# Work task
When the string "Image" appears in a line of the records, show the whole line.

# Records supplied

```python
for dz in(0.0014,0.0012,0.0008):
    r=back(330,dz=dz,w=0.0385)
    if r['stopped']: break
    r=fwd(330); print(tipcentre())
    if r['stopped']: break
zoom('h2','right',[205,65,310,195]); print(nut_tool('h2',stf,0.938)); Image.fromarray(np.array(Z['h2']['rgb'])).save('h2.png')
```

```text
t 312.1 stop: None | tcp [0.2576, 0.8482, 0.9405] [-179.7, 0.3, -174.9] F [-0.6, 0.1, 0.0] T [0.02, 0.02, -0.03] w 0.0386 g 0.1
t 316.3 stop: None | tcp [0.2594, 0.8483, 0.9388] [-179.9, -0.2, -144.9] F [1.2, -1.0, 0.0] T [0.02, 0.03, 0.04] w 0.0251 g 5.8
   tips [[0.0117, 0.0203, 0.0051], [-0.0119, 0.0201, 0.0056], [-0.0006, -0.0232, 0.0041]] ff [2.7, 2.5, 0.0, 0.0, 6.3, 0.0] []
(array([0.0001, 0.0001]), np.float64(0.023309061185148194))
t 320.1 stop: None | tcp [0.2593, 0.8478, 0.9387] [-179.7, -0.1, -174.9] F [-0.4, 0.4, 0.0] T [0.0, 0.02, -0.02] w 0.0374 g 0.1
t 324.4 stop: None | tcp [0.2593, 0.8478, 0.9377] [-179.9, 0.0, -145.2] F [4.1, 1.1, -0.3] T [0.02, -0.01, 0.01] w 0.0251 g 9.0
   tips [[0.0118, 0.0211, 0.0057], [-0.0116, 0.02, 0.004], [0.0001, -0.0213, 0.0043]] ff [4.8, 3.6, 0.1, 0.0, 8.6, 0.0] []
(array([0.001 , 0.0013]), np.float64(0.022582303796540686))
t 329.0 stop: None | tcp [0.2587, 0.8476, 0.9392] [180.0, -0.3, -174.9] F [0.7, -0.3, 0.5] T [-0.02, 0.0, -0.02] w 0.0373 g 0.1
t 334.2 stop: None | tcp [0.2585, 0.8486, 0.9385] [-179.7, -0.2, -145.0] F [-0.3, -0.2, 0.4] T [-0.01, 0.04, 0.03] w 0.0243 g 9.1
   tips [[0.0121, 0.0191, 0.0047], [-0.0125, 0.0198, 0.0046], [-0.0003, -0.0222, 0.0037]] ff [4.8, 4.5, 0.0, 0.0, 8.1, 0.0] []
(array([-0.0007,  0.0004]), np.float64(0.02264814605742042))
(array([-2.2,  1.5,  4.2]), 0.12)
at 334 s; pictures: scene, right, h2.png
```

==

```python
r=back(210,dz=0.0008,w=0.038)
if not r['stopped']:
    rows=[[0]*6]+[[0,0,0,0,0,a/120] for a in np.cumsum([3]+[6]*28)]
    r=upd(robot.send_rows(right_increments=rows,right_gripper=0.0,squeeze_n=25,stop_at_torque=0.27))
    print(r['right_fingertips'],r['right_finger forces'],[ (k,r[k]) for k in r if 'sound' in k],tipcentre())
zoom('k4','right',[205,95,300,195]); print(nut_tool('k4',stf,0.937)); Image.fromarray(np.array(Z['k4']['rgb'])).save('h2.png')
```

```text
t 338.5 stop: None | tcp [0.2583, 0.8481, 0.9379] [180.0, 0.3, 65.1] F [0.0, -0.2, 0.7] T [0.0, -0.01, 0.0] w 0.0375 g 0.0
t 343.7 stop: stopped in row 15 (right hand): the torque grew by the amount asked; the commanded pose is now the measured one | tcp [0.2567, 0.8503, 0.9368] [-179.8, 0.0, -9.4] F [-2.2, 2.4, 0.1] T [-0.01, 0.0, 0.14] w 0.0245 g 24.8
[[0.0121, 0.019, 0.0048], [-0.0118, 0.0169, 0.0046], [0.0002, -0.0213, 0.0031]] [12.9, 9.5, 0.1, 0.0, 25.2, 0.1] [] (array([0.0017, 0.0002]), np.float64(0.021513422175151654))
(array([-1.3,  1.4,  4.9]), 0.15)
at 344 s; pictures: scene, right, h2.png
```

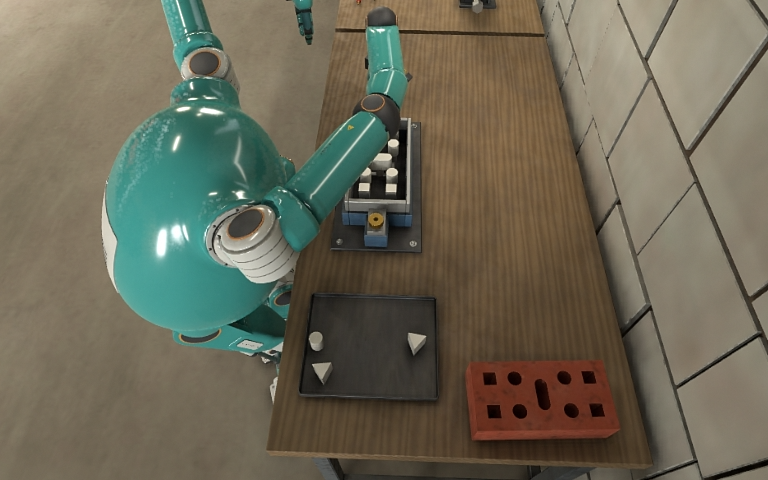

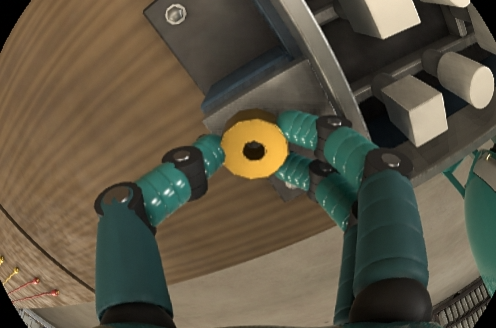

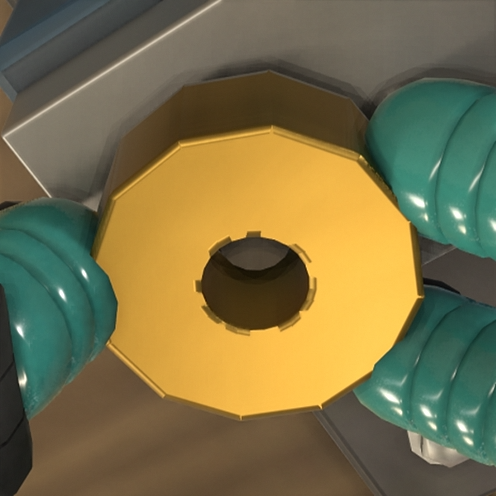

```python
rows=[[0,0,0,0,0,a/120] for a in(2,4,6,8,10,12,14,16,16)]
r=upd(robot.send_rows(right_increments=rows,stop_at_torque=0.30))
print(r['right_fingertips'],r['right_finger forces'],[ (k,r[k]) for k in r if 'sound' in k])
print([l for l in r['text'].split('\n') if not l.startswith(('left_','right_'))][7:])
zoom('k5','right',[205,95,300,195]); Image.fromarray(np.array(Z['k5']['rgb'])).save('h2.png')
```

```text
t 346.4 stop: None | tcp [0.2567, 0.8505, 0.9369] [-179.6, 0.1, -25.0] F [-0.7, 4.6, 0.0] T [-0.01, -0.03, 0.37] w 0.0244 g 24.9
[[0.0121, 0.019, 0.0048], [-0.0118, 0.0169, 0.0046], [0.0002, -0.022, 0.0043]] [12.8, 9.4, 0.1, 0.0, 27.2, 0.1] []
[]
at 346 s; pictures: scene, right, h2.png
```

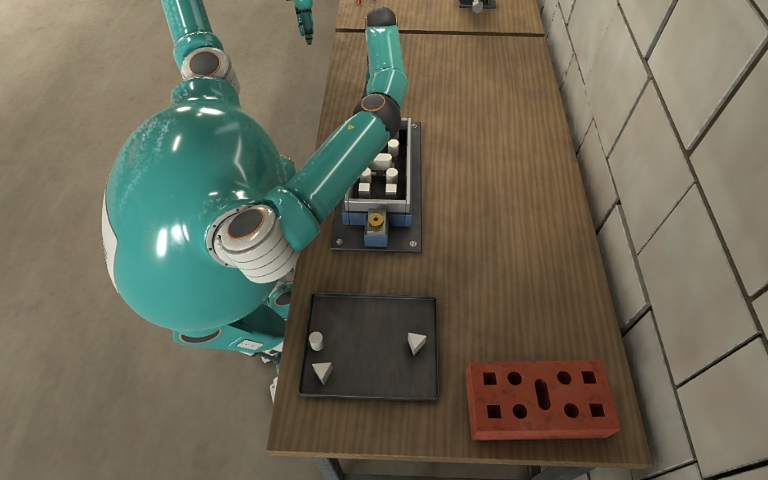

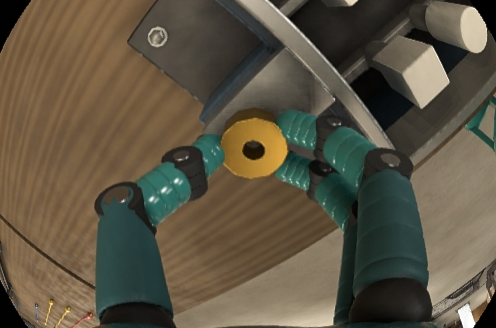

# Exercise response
zoom('h2','right',[205,65,310,195]); print(nut_tool('h2',stf,0.938)); Image.fromarray(np.array(Z['h2']['rgb'])).save('h2.png')
zoom('k4','right',[205,95,300,195]); print(nut_tool('k4',stf,0.937)); Image.fromarray(np.array(Z['k4']['rgb'])).save('h2.png')
zoom('k5','right',[205,95,300,195]); Image.fromarray(np.array(Z['k5']['rgb'])).save('h2.png')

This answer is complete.